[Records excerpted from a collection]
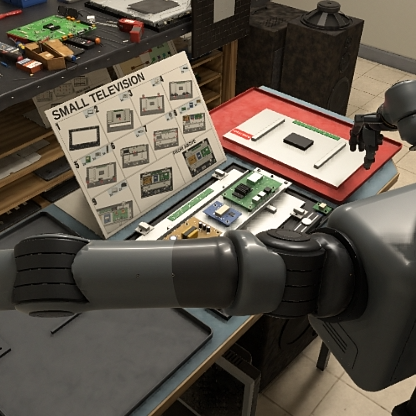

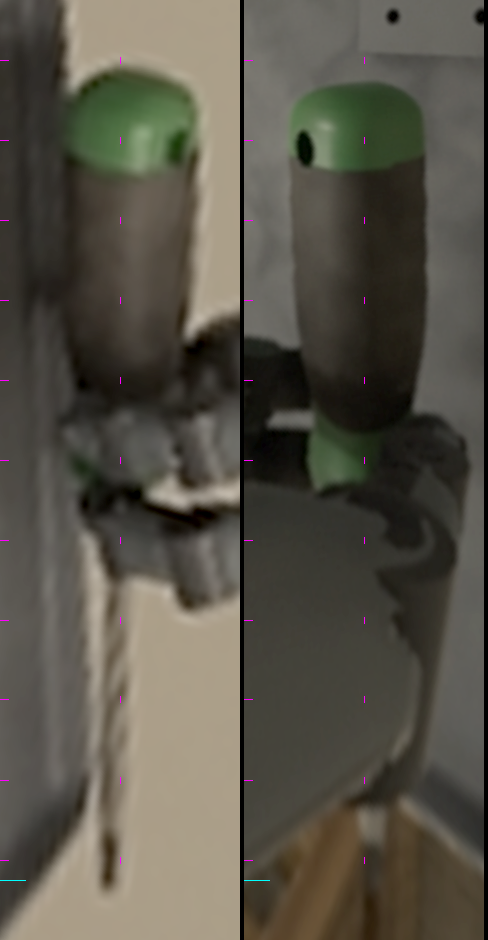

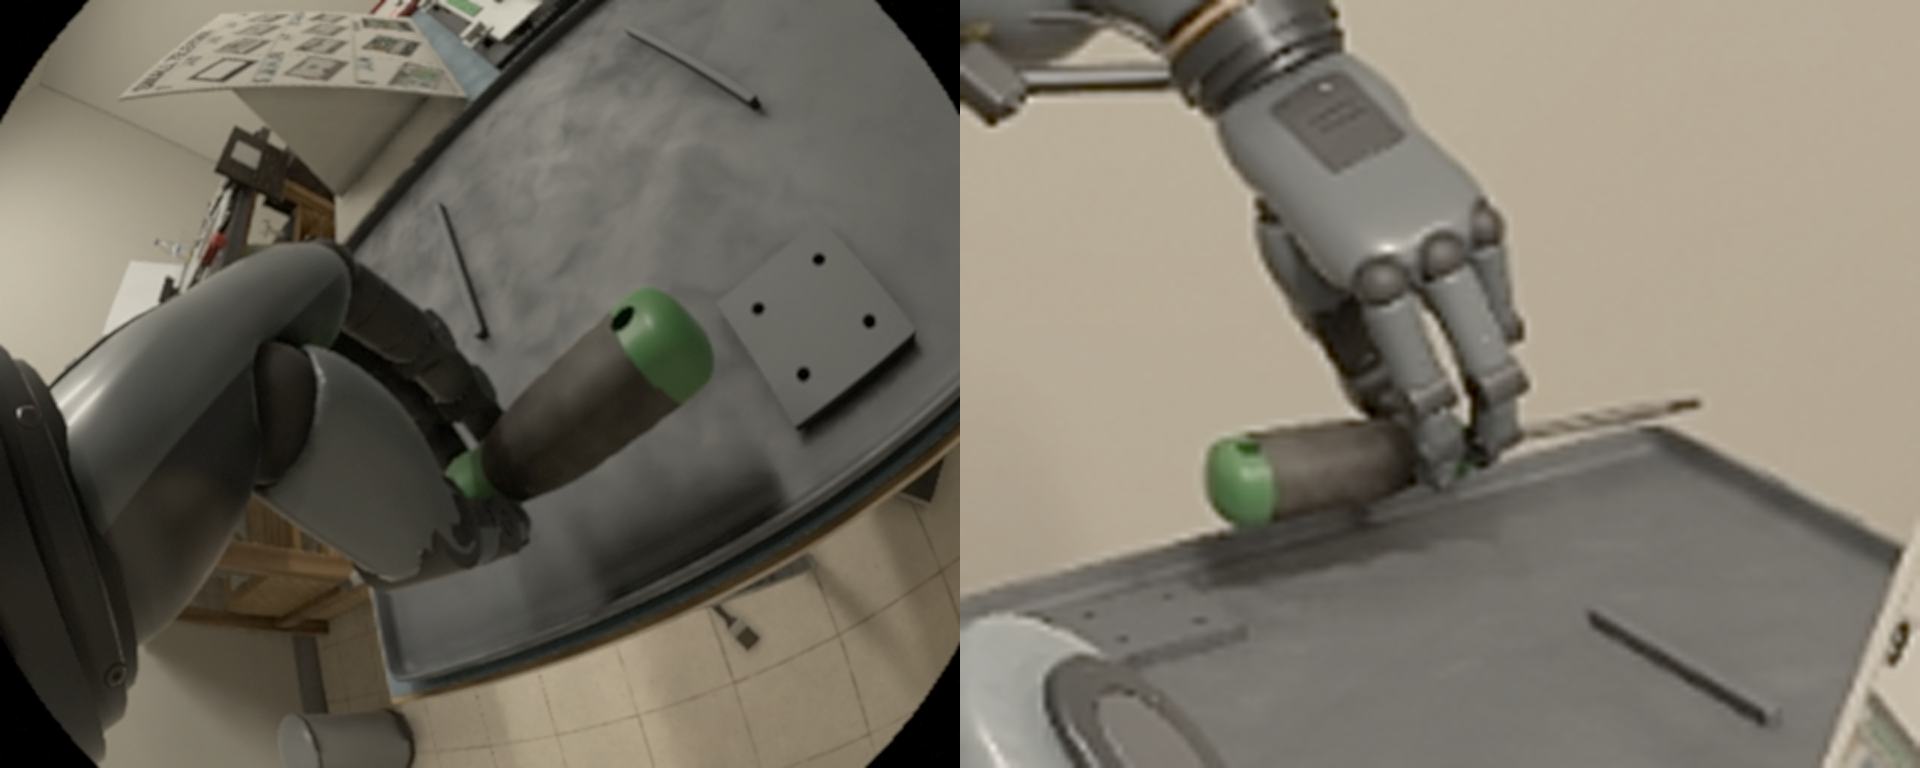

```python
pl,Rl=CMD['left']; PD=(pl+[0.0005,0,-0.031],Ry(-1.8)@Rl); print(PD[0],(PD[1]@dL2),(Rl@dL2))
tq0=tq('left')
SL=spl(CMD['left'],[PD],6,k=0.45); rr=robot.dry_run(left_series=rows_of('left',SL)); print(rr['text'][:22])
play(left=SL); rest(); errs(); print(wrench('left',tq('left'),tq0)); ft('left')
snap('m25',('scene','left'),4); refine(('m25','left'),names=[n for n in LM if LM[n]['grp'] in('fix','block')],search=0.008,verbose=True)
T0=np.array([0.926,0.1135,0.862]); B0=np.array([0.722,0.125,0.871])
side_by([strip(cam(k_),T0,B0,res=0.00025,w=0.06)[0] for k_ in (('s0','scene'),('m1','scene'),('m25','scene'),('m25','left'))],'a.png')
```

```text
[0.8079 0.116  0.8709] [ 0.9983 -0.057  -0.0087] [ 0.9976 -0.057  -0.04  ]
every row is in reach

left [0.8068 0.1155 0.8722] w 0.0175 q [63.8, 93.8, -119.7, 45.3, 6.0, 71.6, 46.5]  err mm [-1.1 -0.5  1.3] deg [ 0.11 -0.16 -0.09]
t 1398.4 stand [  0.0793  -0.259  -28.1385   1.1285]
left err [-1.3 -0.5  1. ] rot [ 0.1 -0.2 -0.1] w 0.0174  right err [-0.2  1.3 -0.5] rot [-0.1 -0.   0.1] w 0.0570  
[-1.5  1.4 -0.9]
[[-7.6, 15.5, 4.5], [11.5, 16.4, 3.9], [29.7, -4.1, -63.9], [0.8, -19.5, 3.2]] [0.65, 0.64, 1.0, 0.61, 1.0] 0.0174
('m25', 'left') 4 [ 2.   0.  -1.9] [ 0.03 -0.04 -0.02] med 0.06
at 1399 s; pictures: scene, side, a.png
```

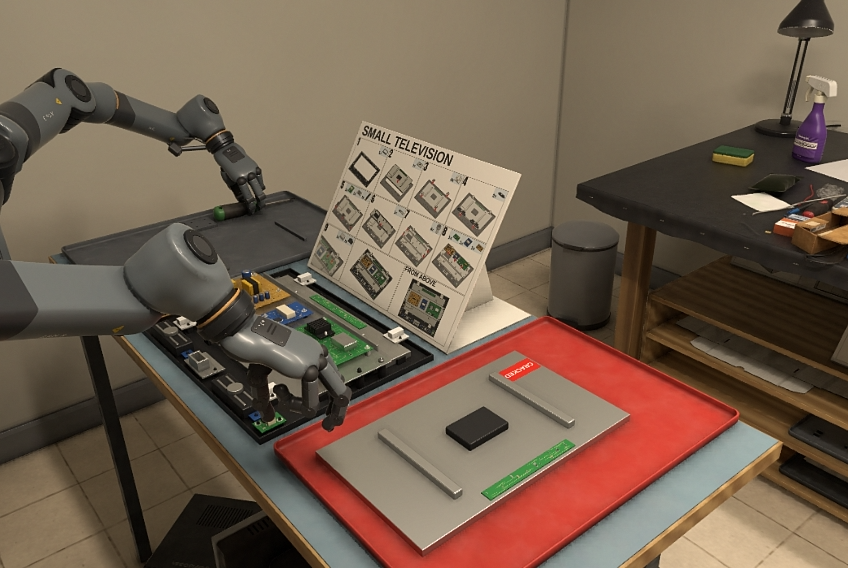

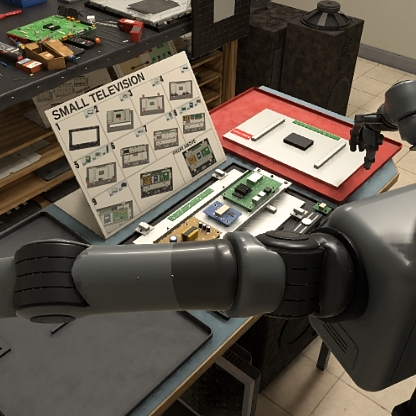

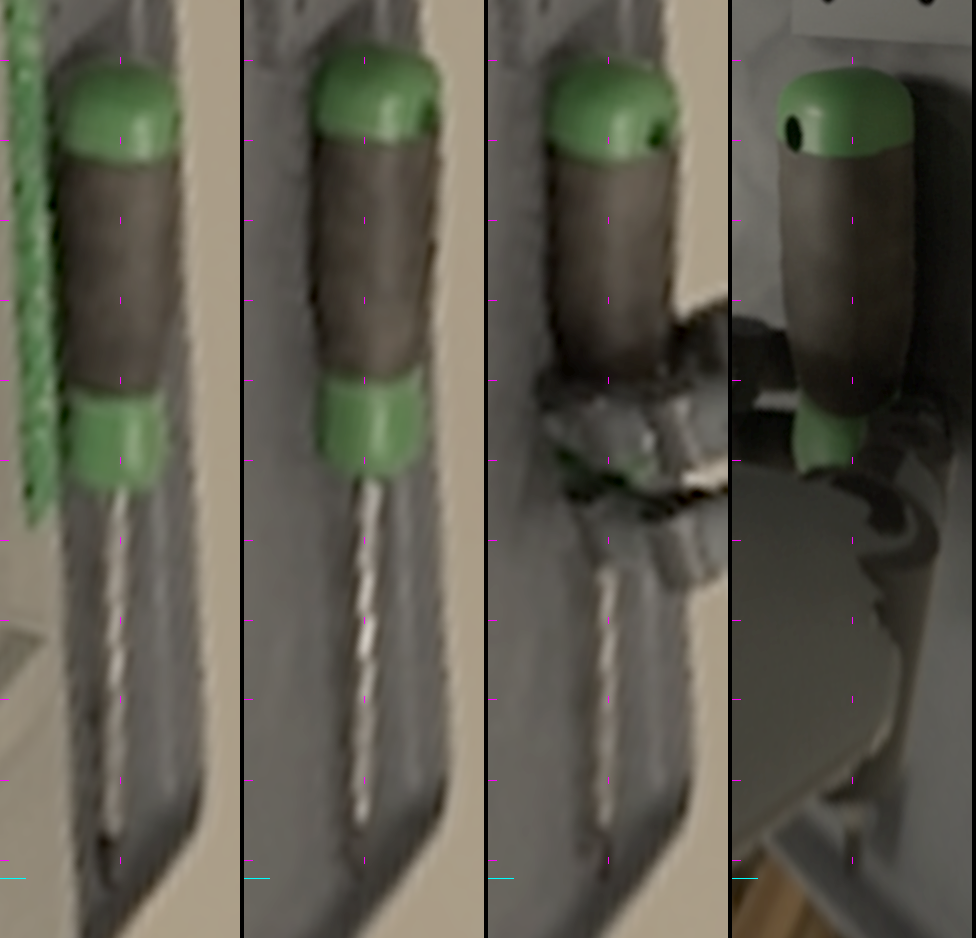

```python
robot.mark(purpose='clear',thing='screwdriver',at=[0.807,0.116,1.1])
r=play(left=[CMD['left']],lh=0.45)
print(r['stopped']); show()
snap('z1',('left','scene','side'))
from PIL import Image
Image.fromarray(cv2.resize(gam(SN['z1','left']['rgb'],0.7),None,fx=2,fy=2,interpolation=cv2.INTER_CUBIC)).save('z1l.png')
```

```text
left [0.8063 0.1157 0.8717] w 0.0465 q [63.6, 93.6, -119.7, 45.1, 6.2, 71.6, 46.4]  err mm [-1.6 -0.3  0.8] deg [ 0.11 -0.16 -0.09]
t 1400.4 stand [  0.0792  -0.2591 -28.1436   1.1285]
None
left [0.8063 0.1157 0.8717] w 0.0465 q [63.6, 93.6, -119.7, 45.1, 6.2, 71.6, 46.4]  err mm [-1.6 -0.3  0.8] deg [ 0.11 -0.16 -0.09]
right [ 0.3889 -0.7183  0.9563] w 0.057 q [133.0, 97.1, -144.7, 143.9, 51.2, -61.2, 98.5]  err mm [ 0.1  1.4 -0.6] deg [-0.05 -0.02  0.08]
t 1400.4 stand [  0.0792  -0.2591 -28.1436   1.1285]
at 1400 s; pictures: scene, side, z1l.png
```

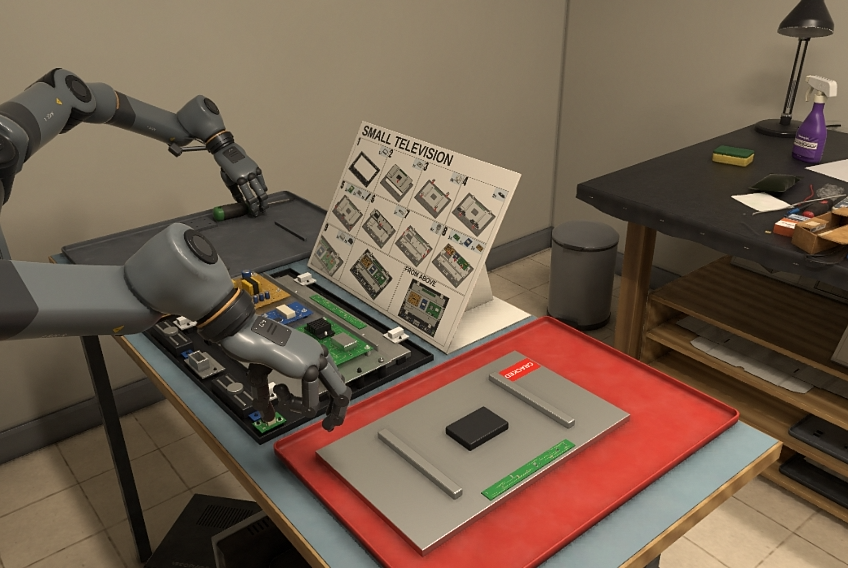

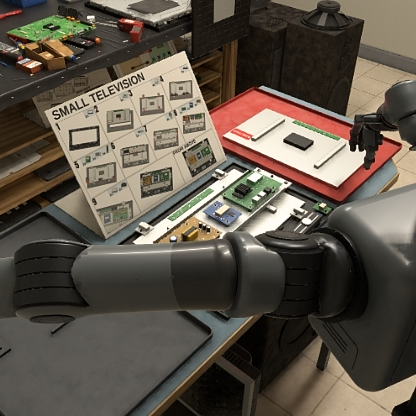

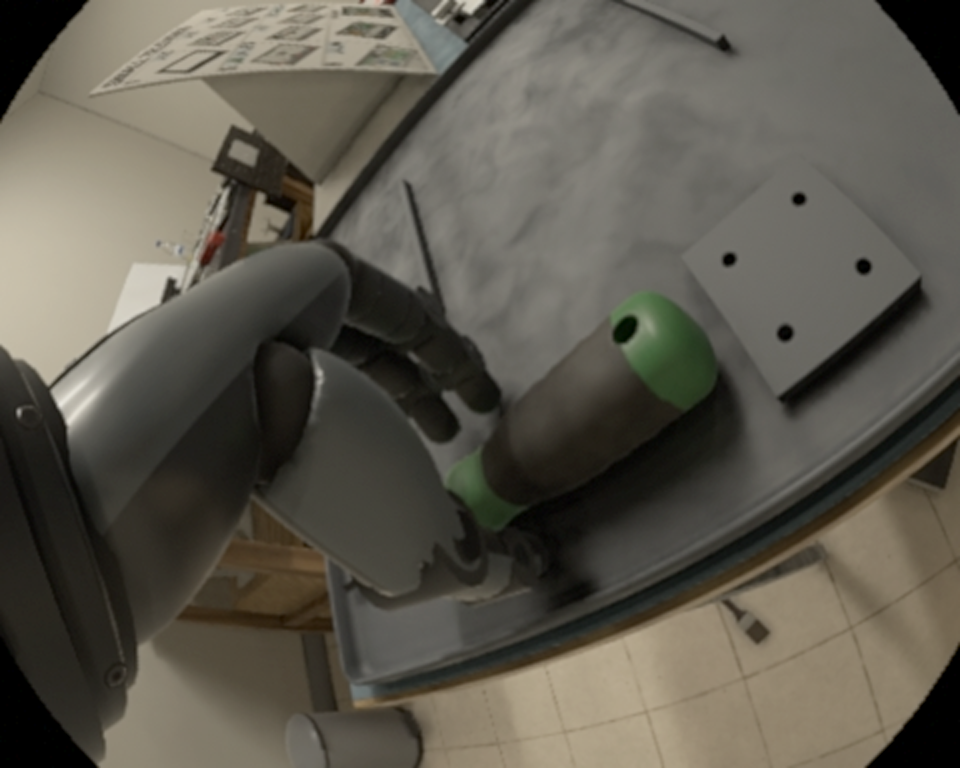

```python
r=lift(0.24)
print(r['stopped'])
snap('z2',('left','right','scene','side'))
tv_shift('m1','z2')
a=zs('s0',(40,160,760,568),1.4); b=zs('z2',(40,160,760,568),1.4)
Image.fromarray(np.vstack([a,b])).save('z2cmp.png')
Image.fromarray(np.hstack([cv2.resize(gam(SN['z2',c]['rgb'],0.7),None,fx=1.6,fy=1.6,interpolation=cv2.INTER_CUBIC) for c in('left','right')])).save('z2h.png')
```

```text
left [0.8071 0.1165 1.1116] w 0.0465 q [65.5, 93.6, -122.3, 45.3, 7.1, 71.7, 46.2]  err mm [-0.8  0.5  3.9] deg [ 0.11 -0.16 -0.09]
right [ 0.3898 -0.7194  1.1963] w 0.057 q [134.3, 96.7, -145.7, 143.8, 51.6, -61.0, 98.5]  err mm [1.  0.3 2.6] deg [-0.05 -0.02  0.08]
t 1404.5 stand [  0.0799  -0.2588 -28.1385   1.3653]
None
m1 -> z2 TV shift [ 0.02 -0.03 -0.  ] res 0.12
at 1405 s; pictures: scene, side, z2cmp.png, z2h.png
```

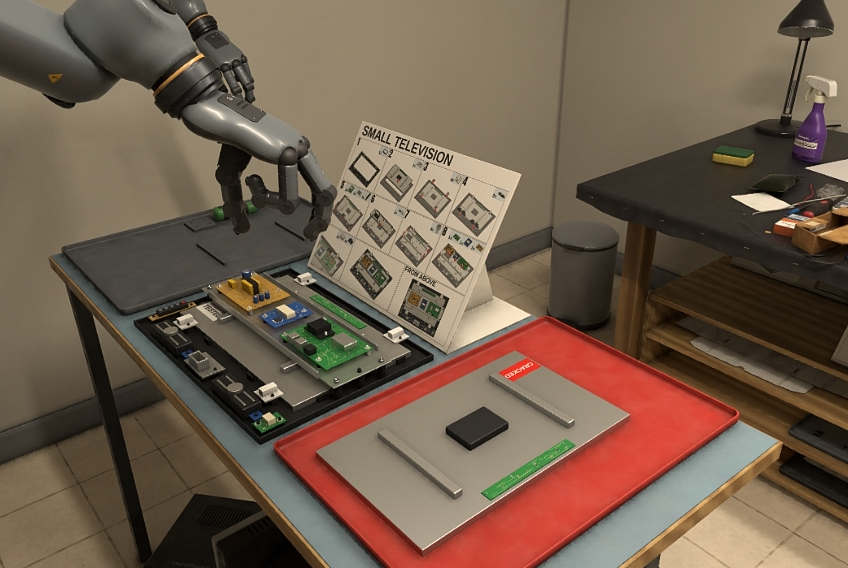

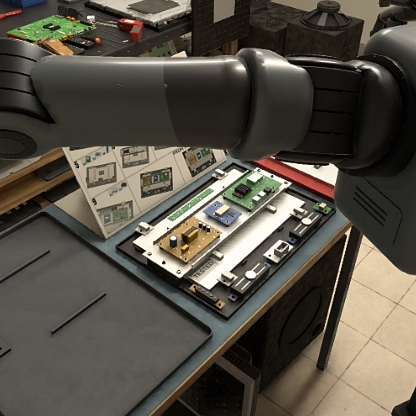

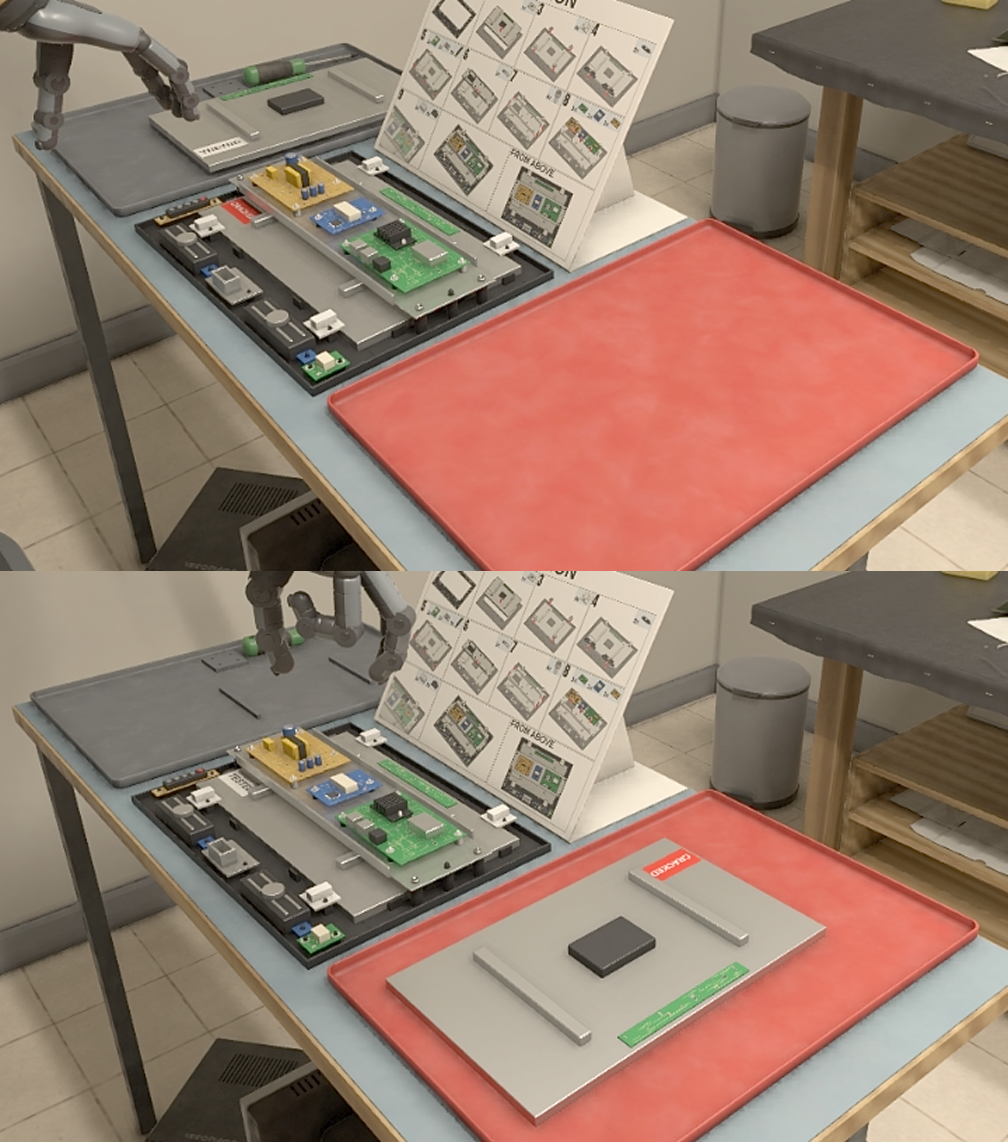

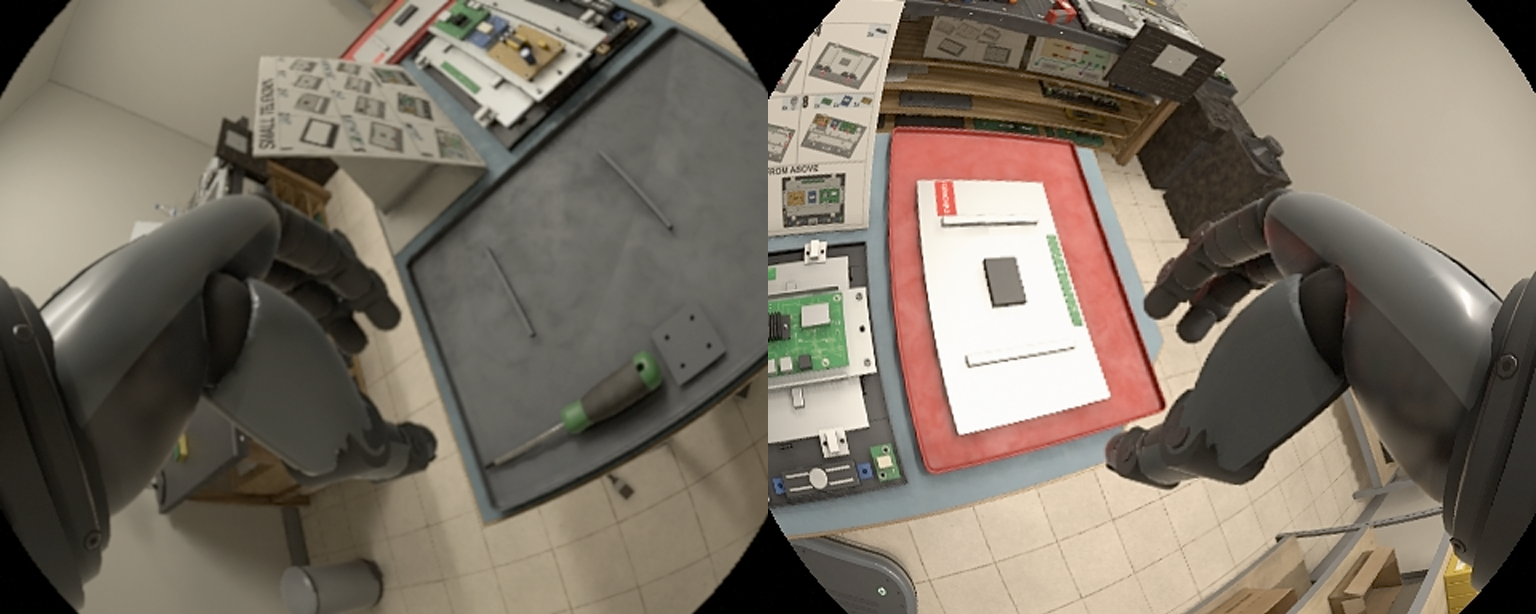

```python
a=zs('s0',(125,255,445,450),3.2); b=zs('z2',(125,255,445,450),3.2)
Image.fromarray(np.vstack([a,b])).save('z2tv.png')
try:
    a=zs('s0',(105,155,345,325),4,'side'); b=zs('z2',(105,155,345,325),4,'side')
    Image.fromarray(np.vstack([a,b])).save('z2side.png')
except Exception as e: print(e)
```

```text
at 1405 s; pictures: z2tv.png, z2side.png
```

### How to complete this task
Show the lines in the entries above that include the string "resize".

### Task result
Image.fromarray(cv2.resize(gam(SN['z1','left']['rgb'],0.7),None,fx=2,fy=2,interpolation=cv2.INTER_CUBIC)).save('z1l.png')
Image.fromarray(np.hstack([cv2.resize(gam(SN['z2',c]['rgb'],0.7),None,fx=1.6,fy=1.6,interpolation=cv2.INTER_CUBIC) for c in('left','right')])).save('z2h.png')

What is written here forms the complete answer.